Что касается наброска для титульного листа, то нужно признаться, что при виде внушительного перечисления его титулов – длинных и великолепных, подобно тем, что предшествуют провозглашениям какого-нибудь немецкого принца («Наследный Господин заднего двора Кранца Якоби, Абсолютный Сюзерен Конфискованного остова кровати покойной Вдовы Ван Лорн, Прямой наследник Разорившейся пекарни Флетца и Флитца, Последний наследник конфискованных карманных денег Покойной вдовы Данкер; &c. &c. &c…»), Пьер не мог полностью подавить кратковременное чувство восторга. Он низко склонился под своим собственным весом, как автор столь тяжёлого воза литературы. Это породило у него некоторые небольшие опасения, однако, потом он уже решил, что на его восемнадцатом году его титульный лист должен превзойти в общем объёме простую страницу, которая в его отцовской редакции предварялась солидными предположениями Платона. Однако он успокоил себя мыслью, что, поскольку он не мог вмешаться в работу расклейщиков афиш журнала «Газель», которые каждый месяц покрывали стены города гигантскими объявлениями с его именем среди других афиш, то и теперь не сможет – при малой вероятности заключения договора с господами Уандером и Уэном – вмешаться в работу их отдела расклейки; поскольку, одно дело, это просто почтить титульный лист, но другое – лишенная окон стена, бесконечно более доступная, чем большинство стен, и бывшая, по крайней мере, единственным местом в городе, на которое ни один конкурент расклейщиков афиш не смеет посягнуть. Тем не менее, решив, что он должен позволить всем этим расклейщикам афиш выполнять всё самим, он благоразумно и с некоторой долей застенчивости обратился к скромному приёму некоторых деликатных и изысканных авторов, которые, презирая вульгарность громкого парада, удовлетворяются простым написанием своего имени на титульном листе, будучи уверенными, что это достаточная гарантия уведомления о полноте истинного и благородного вкуса.
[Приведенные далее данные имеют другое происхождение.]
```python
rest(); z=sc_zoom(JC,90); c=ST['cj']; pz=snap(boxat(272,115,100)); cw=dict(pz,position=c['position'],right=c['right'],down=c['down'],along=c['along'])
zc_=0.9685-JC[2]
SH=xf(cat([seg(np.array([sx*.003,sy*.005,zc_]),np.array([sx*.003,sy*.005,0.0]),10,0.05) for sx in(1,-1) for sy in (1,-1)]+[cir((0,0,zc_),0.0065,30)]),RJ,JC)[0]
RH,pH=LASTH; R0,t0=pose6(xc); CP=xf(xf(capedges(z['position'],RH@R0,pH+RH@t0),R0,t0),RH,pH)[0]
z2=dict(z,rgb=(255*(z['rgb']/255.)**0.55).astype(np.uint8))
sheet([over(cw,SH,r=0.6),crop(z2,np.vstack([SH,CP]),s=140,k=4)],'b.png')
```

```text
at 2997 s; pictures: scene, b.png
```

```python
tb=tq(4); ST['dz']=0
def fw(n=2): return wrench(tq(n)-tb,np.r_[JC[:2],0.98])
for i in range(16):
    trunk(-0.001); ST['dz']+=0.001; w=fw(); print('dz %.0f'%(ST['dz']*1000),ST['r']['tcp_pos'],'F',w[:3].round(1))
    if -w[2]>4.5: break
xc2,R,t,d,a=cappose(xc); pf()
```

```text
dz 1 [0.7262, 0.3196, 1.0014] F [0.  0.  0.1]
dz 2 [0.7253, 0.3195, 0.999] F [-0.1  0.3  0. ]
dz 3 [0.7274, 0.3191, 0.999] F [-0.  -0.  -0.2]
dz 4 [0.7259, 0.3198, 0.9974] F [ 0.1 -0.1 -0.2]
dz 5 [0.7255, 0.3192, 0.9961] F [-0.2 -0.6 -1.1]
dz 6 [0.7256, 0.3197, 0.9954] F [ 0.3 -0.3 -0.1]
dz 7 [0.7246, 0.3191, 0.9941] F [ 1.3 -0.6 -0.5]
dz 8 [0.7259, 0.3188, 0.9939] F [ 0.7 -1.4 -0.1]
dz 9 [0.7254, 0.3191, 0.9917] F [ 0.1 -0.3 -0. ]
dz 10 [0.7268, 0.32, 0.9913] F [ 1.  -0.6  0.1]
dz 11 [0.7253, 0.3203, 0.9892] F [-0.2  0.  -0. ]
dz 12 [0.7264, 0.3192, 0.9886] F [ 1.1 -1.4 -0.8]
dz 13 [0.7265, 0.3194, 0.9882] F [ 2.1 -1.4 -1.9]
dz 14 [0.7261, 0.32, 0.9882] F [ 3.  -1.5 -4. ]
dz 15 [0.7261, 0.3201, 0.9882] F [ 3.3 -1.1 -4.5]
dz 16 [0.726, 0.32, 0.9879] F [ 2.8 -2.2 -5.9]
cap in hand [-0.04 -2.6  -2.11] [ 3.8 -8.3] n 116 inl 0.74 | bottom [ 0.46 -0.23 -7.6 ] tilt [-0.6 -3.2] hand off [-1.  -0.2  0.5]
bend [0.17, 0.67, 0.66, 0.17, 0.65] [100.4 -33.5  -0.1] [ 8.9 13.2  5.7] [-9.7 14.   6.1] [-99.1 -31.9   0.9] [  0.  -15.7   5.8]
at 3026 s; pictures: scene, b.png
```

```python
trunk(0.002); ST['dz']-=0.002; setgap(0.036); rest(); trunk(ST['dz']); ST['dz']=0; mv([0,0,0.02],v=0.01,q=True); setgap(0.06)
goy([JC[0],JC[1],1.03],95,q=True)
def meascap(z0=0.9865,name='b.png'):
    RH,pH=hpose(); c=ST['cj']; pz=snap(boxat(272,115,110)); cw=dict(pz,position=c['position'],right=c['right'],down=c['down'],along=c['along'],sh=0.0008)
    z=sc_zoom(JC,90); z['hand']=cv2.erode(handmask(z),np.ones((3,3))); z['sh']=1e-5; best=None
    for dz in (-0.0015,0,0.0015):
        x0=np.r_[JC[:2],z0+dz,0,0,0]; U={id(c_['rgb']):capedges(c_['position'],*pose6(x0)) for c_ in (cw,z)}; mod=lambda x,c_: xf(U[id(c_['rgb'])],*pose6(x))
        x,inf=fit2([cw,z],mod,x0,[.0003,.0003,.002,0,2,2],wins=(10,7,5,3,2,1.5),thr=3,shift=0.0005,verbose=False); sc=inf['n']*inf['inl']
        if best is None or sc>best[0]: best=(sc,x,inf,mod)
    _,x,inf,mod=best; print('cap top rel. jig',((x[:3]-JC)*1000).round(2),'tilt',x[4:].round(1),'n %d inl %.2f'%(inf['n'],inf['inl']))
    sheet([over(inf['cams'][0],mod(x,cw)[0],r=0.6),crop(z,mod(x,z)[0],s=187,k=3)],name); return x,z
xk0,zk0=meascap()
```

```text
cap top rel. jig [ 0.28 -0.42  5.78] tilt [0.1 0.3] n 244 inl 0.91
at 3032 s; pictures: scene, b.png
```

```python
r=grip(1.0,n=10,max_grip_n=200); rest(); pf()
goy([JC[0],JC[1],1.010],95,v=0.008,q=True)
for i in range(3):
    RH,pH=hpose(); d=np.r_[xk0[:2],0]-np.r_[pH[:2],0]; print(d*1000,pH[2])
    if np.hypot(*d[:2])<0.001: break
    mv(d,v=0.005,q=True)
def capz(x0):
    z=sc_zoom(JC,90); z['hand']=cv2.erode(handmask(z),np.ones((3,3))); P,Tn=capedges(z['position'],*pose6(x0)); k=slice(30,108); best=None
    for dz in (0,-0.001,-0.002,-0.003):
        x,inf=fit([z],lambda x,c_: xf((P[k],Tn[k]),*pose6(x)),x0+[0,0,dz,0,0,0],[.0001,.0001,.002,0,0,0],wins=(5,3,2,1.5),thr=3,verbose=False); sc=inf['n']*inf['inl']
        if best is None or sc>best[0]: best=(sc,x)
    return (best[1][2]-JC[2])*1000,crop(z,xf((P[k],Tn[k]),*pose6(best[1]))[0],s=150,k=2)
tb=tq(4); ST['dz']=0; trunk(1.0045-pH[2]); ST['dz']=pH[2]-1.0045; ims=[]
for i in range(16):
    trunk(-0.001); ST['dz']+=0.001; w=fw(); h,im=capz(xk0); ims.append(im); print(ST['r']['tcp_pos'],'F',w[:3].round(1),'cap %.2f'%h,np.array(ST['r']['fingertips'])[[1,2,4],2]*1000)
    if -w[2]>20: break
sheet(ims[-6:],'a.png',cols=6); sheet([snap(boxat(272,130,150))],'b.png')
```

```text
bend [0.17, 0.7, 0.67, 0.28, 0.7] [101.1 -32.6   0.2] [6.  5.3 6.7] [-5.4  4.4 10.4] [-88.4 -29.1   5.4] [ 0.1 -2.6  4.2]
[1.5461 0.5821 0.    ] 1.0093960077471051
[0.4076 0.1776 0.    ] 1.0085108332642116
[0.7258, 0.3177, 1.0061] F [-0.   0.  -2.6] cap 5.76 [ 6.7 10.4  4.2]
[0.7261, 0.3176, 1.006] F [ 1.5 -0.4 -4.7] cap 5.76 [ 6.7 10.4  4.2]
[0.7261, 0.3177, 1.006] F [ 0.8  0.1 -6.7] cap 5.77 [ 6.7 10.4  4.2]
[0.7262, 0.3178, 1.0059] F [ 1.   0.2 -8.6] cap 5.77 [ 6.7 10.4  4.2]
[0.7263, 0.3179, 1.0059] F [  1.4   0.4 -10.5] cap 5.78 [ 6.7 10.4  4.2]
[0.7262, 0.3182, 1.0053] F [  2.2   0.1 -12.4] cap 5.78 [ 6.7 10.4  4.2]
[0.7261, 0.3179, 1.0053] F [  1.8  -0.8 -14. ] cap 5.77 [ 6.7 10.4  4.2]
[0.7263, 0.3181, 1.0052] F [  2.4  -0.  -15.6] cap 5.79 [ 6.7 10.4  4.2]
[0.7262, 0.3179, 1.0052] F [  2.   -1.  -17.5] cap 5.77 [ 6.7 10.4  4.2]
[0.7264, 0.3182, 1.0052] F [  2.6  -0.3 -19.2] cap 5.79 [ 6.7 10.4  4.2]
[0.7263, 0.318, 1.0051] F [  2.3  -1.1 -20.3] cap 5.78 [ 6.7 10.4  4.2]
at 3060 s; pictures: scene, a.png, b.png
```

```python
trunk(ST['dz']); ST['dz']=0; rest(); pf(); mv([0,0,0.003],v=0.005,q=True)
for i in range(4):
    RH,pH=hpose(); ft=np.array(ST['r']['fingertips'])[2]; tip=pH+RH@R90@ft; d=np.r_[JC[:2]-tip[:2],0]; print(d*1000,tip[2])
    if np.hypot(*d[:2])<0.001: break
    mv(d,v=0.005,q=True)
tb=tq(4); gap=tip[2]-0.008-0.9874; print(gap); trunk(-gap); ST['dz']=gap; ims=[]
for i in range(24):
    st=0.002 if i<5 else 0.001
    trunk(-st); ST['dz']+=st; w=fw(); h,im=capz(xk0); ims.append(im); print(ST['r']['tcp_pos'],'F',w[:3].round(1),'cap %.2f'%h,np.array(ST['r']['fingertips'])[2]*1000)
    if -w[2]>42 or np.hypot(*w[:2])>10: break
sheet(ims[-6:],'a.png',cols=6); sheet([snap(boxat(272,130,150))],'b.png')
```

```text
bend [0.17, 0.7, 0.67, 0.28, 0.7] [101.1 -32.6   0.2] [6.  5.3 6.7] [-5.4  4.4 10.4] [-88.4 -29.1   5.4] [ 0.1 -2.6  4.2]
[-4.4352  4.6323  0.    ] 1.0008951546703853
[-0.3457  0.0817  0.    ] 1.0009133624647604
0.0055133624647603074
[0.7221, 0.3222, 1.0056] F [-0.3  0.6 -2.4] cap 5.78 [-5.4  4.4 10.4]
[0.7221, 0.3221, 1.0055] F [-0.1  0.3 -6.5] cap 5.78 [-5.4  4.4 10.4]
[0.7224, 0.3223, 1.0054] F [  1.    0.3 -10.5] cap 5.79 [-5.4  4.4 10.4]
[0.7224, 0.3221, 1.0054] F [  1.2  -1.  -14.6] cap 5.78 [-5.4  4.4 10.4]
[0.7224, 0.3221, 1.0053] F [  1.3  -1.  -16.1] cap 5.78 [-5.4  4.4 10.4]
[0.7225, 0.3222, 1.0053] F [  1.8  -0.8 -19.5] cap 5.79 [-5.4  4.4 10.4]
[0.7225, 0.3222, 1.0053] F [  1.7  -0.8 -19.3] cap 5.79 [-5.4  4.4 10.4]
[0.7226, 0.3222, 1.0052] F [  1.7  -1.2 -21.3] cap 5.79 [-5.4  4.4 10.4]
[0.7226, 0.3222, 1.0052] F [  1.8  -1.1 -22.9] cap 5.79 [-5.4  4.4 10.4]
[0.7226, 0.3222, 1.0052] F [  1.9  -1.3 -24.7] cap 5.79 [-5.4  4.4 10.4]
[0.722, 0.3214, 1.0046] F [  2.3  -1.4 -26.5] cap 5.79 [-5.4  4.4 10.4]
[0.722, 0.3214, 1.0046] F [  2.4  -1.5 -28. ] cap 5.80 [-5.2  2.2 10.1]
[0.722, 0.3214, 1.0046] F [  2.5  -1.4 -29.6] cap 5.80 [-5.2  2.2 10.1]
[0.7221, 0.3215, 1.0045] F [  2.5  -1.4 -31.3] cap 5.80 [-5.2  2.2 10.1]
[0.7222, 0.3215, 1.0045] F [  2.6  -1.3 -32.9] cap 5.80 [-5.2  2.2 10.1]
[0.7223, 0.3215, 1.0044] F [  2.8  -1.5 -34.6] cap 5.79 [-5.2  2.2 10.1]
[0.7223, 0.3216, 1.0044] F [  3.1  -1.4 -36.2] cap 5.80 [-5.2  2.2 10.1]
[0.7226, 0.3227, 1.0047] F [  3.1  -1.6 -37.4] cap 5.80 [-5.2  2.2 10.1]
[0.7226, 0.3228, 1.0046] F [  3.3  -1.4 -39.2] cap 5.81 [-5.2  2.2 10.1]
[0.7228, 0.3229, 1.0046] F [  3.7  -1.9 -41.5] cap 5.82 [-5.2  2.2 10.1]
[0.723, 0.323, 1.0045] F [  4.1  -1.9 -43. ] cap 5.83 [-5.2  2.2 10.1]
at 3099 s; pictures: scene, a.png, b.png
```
Это для мелких немецких принцев произносились их длинные цветистые титулы. Русскому царю достаточно было начертать простое слово «НИКОЛАЙ» на своих самых главных законах.
Этот ход мыслей завершился, наконец, различными соображениями на предмет анонимности в авторстве. Он сожалел, что не начал свою писательскую карьеру под маской. Теперь уже это могло быть поздно: уже целая вселенная знала его, и напрасно было в конце дня пытаться скрыться от известности самостоятельно. Но когда он разглядел существенное достоинство, уместность и надежность всех моментов анонимности, то не смог не согласиться самым искренним образом с теми неудачниками, которые не только естественно противились любому виду публичности, но со временем начинали стыдиться своих собственных последующих произведений – написанных, в основном, просто ради денег – безжалостно вынудив самих себя создавать звучные титульные листы от разнообразных пекарен и списки погибших ради других финансовых соображений, поскольку вид титульного листа, несомненно, должен был помочь издателю в его продажах.
Но возможно, что направленный, хотя и в целом несознательный мотив Пьера в окончательном отказе – как он потом и сделал – от услуг господ Уандера и Уэна – этих нетерпеливых претендентов на привилегию распространения и укрепления его известности – стал результатом идеи, не очень далеко забегающей вперед в это время, о том, что, вероятно, его будущие произведения могли бы, по крайней мере, сравняться, если не превзойти, в некоторой небольшой степени, то, что уже явлено миру. Он решил ждать своей литературной канонизация, пока не сможет, по крайней мере, перерасти невежественное толкование Закона, который, с исключительной аффектацией доброты, объявлял его «ребенком». Его скромность закрывала от него то обстоятельство, что самые великие начитанные знаменитости в своё время смогли благодаря божественной силе гения стать полными бакалаврами Университета Известности, в то время как такие же юридически несовершеннолетние подростки вынуждены были ходить к своим мамам ради пенсов, с помощью которых подкармливали себя орехами.